Monument very near to Piazza del Gesù Luxury Suites
The Pantheon ("Temple of all the gods") is a building of ancient Rome, built as a temple dedicated to the gods of Olympus. The inhabitants of Rome call it a friendly Rotonna or Ritonna ("La Rotonda"), from which the name of the square. Was made to reconstruct the Emperor Hadrian between 118 and 128 AD, after the fire, 80 and 110 AD had damaged the previous construction of the Augustan age.
At the beginning of the seventh century, the Pantheon was converted into a Christian basilica called Santa Maria della Rotonda, or Santa Maria to Martyrs, which allowed him to survive almost intact to pillage made to the buildings of classical Rome by the popes.
The point at which it stands is not accidental but is a legendary place in the history of the city. According to Roman legend, in fact, this was the place where the founder of Rome, Romulus, his death was seized by an eagle and taken to heaven among the gods.

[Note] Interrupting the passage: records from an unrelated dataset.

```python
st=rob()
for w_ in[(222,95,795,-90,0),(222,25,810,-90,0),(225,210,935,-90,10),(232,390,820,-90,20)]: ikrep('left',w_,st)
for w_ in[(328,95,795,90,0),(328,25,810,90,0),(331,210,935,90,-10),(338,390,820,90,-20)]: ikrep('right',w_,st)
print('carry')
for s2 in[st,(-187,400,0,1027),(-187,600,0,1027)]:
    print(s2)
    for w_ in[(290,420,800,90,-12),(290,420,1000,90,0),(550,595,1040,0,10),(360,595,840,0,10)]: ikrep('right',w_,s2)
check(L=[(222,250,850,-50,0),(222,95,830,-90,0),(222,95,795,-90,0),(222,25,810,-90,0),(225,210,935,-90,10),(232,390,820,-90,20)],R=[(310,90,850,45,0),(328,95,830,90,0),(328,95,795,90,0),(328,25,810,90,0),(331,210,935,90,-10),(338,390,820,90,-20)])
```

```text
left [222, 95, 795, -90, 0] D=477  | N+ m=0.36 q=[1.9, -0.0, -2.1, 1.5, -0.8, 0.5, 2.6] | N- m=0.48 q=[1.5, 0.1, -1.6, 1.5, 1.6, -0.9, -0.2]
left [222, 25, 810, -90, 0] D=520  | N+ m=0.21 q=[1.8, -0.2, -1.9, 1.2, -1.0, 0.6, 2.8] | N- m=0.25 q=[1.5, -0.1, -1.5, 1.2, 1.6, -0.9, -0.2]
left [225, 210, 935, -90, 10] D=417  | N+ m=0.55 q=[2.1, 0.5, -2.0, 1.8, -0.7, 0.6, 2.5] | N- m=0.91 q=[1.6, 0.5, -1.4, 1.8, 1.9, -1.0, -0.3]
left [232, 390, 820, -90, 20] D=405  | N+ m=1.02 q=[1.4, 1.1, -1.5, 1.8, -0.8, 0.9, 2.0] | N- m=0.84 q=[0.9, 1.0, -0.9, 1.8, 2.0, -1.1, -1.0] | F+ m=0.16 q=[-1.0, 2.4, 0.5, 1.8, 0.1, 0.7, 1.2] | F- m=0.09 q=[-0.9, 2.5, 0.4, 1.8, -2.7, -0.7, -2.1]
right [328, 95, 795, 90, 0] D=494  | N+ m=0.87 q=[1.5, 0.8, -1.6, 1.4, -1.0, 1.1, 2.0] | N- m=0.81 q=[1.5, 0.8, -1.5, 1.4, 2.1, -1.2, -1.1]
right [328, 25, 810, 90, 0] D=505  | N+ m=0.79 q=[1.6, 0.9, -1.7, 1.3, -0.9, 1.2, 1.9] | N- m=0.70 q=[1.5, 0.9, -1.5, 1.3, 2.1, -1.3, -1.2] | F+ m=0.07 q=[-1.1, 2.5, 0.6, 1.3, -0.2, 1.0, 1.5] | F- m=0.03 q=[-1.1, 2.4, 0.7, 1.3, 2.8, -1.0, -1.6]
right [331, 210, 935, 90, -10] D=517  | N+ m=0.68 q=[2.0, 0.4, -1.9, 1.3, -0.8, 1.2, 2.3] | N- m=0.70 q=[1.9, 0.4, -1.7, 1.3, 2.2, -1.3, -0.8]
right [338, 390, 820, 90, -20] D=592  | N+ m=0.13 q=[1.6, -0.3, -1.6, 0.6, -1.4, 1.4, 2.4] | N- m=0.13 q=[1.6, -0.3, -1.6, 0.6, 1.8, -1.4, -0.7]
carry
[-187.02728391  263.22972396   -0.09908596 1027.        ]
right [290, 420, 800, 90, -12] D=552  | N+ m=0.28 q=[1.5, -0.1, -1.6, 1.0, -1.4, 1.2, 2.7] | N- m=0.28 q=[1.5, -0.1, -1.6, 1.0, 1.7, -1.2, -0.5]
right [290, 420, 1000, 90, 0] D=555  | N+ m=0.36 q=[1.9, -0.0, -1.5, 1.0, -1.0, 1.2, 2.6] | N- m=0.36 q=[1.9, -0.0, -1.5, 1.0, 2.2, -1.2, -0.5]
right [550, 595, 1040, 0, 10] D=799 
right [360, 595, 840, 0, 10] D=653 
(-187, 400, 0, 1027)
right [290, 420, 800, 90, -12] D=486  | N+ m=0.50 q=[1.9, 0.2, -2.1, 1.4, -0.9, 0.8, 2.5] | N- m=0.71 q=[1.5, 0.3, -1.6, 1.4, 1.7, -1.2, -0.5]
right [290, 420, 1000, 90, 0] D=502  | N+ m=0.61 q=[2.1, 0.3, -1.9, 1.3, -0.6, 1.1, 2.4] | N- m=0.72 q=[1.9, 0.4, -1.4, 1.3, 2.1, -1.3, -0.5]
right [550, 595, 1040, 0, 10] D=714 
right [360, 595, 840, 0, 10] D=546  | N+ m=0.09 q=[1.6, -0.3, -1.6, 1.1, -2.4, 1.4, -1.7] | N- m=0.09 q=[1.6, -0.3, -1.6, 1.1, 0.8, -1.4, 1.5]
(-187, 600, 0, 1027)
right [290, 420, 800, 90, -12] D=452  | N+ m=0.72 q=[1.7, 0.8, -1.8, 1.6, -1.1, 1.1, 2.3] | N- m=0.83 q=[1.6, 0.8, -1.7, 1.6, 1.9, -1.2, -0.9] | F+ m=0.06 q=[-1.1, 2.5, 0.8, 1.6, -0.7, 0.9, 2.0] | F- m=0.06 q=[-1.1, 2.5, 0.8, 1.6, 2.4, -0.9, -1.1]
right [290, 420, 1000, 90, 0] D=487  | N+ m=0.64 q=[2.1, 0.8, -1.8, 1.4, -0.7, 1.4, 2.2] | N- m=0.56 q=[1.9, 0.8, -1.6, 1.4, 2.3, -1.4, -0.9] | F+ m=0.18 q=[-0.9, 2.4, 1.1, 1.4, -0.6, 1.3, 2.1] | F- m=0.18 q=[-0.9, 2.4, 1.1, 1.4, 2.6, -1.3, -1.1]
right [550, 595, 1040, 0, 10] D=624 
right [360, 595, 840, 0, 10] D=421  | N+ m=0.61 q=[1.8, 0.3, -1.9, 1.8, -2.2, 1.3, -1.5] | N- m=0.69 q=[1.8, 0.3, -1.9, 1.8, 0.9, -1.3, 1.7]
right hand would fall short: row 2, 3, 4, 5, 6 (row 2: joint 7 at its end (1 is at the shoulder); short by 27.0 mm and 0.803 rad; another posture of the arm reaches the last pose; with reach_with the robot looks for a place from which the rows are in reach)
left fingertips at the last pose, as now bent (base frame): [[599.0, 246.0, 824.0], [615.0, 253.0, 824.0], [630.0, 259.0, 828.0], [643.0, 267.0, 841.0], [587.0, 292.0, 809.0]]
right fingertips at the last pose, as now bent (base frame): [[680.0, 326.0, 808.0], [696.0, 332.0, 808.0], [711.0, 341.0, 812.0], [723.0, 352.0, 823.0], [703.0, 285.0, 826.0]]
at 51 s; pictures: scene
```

The first Pantheon was built in 27-25 BC by Vipsanio Agrippa, friend and son of Augustus, in the context of the monuments in the Campus Martius, and entrusted the construction to Lucius Cocceius Aucto. In fact, it rose among Saepta Iulia and the Basilica of Neptune, blasted at the expense of the same Agrippa.
The original inscription of dedication of the building shown on the subsequent reconstruction of the Hadrian era, states: AGRIPPA • M • L • F • COS • • TERTIVM FECIT "Marcus Agrippa, son of Lucius, consul for the third time, built" and the third consulship of Agrippa was precisely the year 27 BC However Cassius Dio Cocceiano the lists with the Basilica of Neptune and the Gymnasium Laconiano among the works of Agrippa ended in 25 BC.
From the remains found at approximately 2.50 meters below the building at the end of the nineteenth century, we know that this first temple was rectangular (43.76 meters x19, 82) with cell arranged transverse, wider than long ( as the Temple of Concord in the Roman Forum and the small temple on the Capitol Veiovis), built in travertine blocks covered with marble slabs. The building was facing south, in the direction opposite to the reconstruction of Hadrian, preceded by a portico on the long side which measured 21.26 meters in width. Before it was an open area circular, a sort of square that separated the temple from the Basilica of Neptune, enclosed by a low wall in opus reticulatum and floor slabs of travertine. Above these plates were then laid it other than marble, perhaps during the restoration of Domitian.
The building of Agrippa had, however, the central axis of the building coincided with the most recent and the width of the cell was equal to the inner diameter of the round. The entire depth of the building Augustan also coincides with the depth of the pronaos Hadrianic. From the sources we know that the capitals were made of bronze and the decoration consisted of caryatids statues and pediments. The temple faced onto a square (now occupied by Hadrian round) limited on the side opposite the Basilica of Neptune.
Cocceiano Cassius Dio states that the "Pantheon" was the name perhaps because housed the statues of many gods, or more likely because the dome of the building drew the sky (and the seven planetary gods), and that the intention of Agrippa had been to create a place of dynastic cult, dedicated to the patron of the Gens Iulia (Mars and Venus), and where he was a statue of Augustus, from which the building would have derived its name. Having the emperor opposed to both, Agrippa put inside a statue of the Divine Julius, (ie deified Caesar), and outside in the porch, one of Octavian and of itself, in celebration of their friendship and his zeal for the public good. The building was decorated by neoattico Diogenes of Athens [Domitian in 80 AD, rebuilt after a fire, thirty years later struck by lightning again took fire. It was then rebuilt in its present form by the Emperor Hadrian, under whose reign the Roman Empire reached the peak of its glory, and it is likely that the current structure is the result of his own genius eclectic tastes exotic. In fact, the Pantheon combines a cylindrical structure, clearly influenced by the Roman Empire, the beautiful exterior colonnade of Greek inspiration.